Manu Sporny: Do you understand what the term refers to? Consumers of credentials, walmart, target, whatever.
Christopher Allen: Absolutely.
Manu Sporny: Let's go through the ecosystem and hear your thoughts on it. Issuers issue credentials, holders receive them put them in a digital wallet on their phone in the cloud, wherever, they pick where they want to store it.
Christopher Allen: Issuers is great, definition is solid. The only thing obviously missing is that if we talk about human trust, when it manifests itself in an enterprise there is a lot of p2p trust ... I have a relationship with Joe at the powerbar company because we've been doing business for a long time together and he's his org have impressed me.
Christopher Allen: There's a little "only these big issuers" whereas I'm interested in the former CTO of PGP being able to issue a statement about working with me in the standards industry vs. verisign ... google almost banned them in Chrome because they were miss handled ... which is a better credential?
Manu Sporny: Right.
Manu Sporny: We want to enable individuals to self-assert and for orgs as well, it's not any harder. Want to cover all of it.
Christopher Allen: What we've heard from Brad Hill is that he doesn't see how that ecosystem could scale with that sort of trust where trust is at the peer-level and it would fall under its own weight.
Christopher Allen: It does have to be constrained by recipes more than it is by the size. If you look at PGP, trusting is often over-interpreted, but fundamentally, do I believe that the party at the other end has properly generated a public+private keypair. That's all it really means. The problem is ... that's not what it really says and it's not precise enough. If the recipe could be what it really is instead of a broader interpretation of what it actually means that would be much better. All of these things that got interpreted into what a PGP credential meant ... that's when it breaks. Having some good recipes that are very precise as to their nomenclature and the rules for that ... that can be done and can scale. Allowing anyone to make a weird, reputation claim in a not-well reputation claim in a weird area that's madness and there's no way to scale that.

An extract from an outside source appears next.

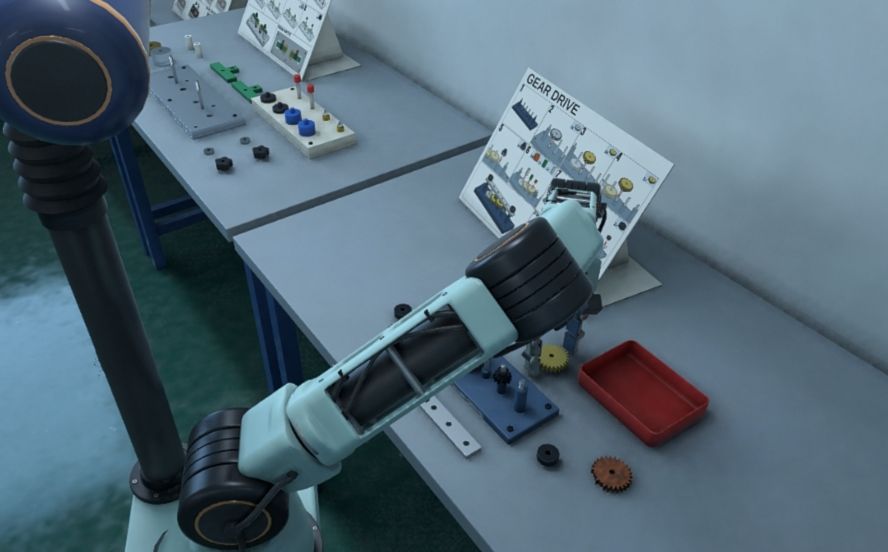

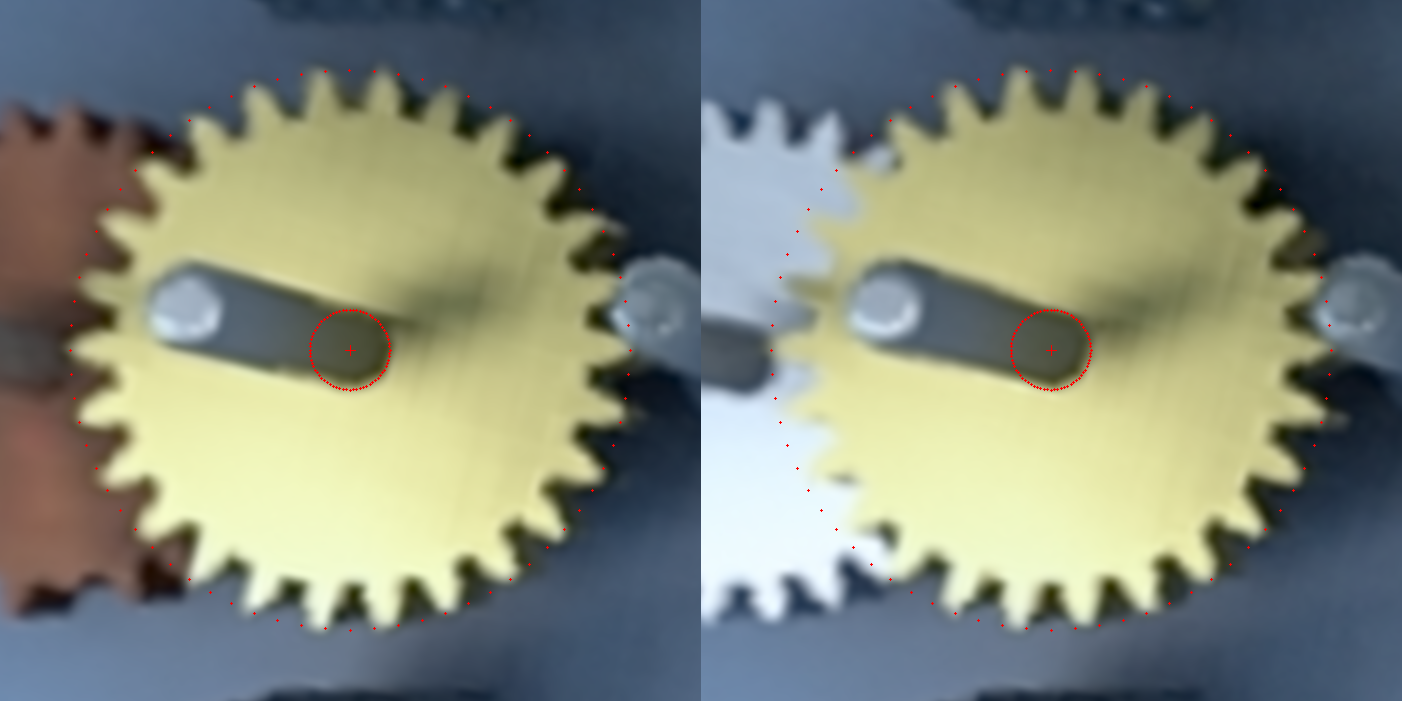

Manu Sporny: One person said that one person said that what we're looking at are islands of interoperability here (David Chadwick).
Manu Sporny: Orgs like in the education industry could have their own vocab, etc.
Christopher Allen: There's a fifth category, that's all over the place in the real world. The accreditation ... I don't get diploma from that body but it affects my degree. And having a recipe for multiple bodies is better... that's a "recipe" that you have these types of things. Having a fifth pipe where people are creating these types of recipes are important, a good thing. A recipe for US healthcare and things because of HIPAA and those are different from EU things.
Manu Sporny: With these four players in the ecosystem -- and those other mechanisms that you just described, does the ecosystem make sense to you?
Manu Sporny: Where there can be many of each of these actors in the ecosystem?
Christopher Allen: Yes. With the thing ... the old word was Relying Party for consumers, I agree "consumers" is better than "relying party" but I'm uncomfortable with it. When you're trying to communicate ... it crosses into the people side of the equation. Are they followers, clientèle, or what.
Manu Sporny: We'll mark that and take it back to the group to look at a better name.
Christopher Allen: I also appreciate the difference between an issuer and a curator. I wrote a lot about ratings systems in my blog and on collective choice... including in one of our own ratings systems we got demonstrably better ratings [missed]. If you look at that tech there's a big difference between a rating and a ranking. Issuers are in the same space as rating and ranking requires a lot more and that's where your curators are. They have a very different role in saying "someone's credit rating is greater than that of someone else's" as opposed to "this person has great credit with VISA, their card has already been paid on top." That's a different thing from a curation of a lot of different ratings together. I think that's important and curators may ... because of their power and because in order to do some of their stuff they have to correlate things they may have to have stricter requirements in many ways than issuers.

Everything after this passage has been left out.